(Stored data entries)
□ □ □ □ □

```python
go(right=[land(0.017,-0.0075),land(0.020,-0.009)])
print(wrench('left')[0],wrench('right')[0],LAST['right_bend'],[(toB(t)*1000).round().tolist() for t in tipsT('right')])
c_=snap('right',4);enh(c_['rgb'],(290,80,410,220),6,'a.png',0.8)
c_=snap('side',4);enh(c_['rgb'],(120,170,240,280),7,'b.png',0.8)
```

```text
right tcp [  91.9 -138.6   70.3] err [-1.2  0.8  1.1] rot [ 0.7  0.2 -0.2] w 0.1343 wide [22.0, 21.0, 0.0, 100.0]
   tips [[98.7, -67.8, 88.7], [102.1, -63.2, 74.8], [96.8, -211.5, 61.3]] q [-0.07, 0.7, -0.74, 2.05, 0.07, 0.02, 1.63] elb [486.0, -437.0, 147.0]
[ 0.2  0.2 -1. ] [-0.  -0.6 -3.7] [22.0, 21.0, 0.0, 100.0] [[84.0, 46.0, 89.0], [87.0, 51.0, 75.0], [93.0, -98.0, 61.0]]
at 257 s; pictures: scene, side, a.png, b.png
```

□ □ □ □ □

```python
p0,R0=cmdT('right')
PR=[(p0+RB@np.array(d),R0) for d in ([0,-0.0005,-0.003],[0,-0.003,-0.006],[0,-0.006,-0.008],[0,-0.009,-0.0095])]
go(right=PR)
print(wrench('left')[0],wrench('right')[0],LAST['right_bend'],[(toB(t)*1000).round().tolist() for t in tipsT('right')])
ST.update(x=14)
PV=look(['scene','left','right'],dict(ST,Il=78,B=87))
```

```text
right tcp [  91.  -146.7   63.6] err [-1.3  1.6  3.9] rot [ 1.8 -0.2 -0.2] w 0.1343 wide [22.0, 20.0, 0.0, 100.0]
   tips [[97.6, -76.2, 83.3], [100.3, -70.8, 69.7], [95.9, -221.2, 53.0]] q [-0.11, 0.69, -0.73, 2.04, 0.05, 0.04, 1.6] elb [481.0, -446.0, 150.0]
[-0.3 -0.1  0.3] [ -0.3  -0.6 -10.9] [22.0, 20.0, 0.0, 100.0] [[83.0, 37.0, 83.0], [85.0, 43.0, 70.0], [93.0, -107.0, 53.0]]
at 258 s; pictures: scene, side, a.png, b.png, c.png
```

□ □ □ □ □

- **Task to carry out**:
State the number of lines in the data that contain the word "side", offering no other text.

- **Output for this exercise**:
3